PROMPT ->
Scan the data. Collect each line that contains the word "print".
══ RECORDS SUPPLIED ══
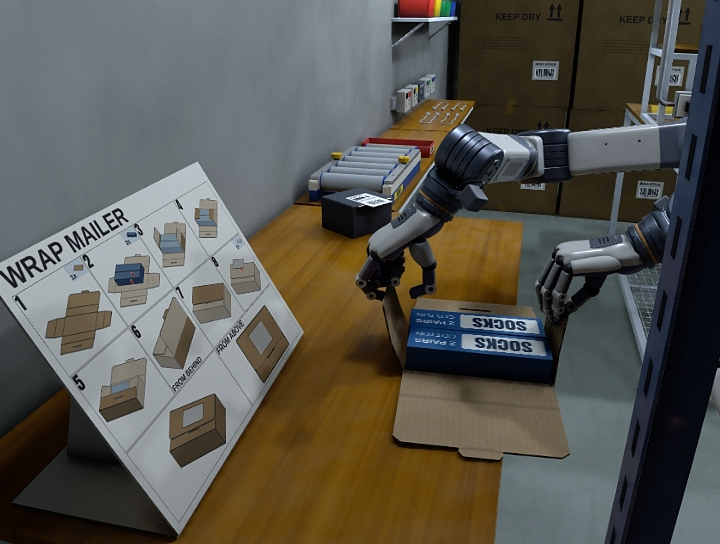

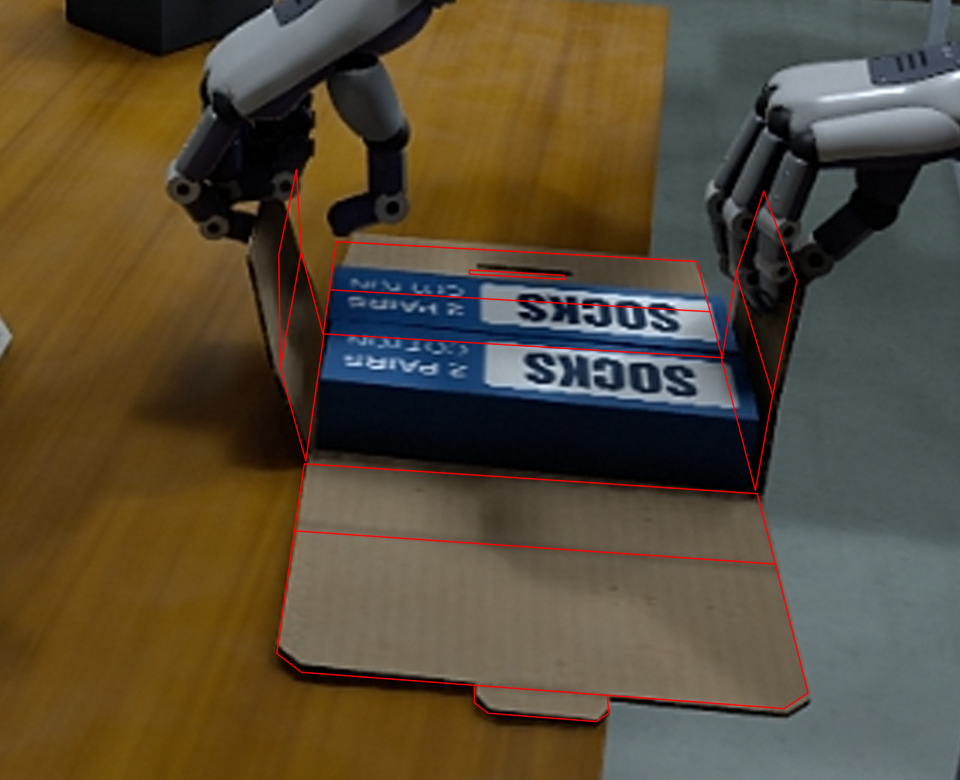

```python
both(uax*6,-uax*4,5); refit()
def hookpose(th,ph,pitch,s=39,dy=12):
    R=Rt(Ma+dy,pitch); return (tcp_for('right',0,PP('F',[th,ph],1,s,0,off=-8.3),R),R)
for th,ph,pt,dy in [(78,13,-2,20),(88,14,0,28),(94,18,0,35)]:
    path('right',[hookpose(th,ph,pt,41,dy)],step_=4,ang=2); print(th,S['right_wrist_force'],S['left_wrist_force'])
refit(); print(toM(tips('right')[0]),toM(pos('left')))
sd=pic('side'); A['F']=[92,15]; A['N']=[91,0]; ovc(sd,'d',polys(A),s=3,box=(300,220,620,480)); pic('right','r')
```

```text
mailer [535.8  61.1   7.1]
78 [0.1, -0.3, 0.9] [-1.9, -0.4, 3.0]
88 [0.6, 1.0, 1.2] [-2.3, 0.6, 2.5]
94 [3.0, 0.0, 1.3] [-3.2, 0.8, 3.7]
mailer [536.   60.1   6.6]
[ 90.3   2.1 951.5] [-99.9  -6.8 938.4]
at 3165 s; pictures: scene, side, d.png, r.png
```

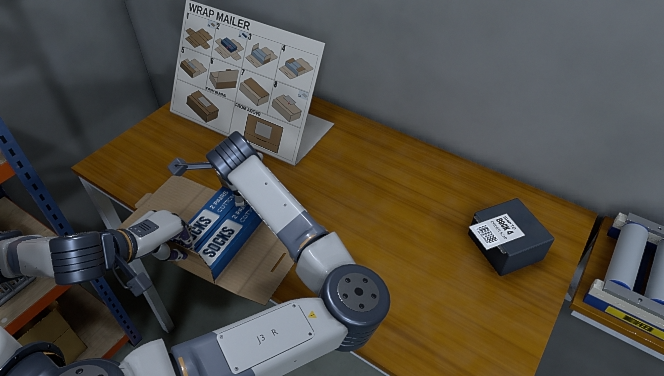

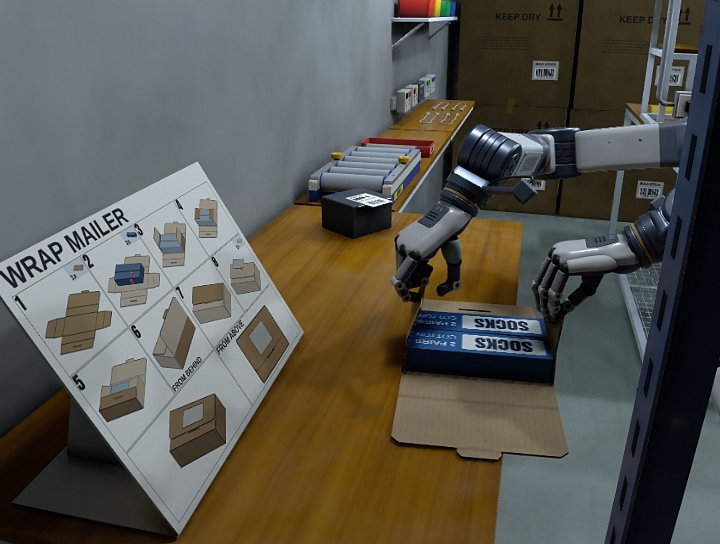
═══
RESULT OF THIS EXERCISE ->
    path('right',[hookpose(th,ph,pt,41,dy)],step_=4,ang=2); print(th,S['right_wrist_force'],S['left_wrist_force'])
refit(); print(toM(tips('right')[0]),toM(pos('left')))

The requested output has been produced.